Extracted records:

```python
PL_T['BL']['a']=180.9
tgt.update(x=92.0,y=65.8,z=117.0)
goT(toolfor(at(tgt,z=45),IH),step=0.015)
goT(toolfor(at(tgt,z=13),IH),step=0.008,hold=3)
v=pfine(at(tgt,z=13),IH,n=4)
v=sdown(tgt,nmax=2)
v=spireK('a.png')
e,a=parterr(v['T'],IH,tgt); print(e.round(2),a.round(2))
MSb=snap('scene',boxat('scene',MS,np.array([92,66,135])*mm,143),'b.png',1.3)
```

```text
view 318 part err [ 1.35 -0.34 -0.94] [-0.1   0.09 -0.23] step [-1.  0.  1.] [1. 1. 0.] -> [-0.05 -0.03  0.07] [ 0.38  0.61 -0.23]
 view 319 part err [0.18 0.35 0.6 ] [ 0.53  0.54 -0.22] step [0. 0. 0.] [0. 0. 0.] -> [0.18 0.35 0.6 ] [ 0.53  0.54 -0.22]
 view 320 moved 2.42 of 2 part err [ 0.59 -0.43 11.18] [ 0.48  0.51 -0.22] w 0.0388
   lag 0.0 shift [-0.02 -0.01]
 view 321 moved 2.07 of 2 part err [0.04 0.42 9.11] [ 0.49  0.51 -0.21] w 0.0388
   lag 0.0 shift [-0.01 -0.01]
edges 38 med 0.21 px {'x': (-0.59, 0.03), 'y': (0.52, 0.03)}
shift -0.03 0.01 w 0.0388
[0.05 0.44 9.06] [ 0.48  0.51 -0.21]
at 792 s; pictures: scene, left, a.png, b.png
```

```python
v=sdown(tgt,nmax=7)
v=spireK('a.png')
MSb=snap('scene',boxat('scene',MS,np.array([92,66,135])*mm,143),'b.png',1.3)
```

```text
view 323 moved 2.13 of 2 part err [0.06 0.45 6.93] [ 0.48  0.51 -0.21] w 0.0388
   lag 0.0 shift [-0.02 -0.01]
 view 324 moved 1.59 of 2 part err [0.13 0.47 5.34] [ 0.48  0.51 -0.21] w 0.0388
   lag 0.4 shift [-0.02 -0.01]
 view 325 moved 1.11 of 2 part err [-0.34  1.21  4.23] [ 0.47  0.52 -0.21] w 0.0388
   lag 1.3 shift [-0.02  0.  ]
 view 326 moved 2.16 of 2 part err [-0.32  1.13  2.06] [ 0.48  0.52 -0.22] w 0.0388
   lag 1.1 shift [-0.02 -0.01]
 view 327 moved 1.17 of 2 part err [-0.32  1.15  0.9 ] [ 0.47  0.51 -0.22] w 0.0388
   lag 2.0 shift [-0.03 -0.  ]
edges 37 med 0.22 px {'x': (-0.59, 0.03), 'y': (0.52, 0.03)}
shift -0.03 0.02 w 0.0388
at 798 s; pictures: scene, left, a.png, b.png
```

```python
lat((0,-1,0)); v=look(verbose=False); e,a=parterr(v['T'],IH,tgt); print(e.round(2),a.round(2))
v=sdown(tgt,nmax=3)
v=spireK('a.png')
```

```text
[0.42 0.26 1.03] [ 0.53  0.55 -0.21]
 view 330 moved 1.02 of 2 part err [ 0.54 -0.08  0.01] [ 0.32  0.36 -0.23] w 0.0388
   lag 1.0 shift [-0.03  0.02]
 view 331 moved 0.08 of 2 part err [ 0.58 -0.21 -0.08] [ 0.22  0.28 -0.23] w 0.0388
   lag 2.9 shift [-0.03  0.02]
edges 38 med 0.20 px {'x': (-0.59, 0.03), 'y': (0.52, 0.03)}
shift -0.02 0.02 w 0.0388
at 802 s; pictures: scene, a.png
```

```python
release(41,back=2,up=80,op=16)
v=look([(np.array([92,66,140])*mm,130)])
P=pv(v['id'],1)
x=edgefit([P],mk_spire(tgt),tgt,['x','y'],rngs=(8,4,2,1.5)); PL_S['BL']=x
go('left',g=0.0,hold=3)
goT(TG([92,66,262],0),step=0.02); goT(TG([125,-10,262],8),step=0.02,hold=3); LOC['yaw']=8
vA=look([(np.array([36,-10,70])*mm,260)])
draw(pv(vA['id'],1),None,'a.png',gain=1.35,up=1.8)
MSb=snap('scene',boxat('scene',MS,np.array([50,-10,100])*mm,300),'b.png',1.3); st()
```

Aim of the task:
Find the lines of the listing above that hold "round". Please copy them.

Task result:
e,a=parterr(v['T'],IH,tgt); print(e.round(2),a.round(2))
lat((0,-1,0)); v=look(verbose=False); e,a=parterr(v['T'],IH,tgt); print(e.round(2),a.round(2))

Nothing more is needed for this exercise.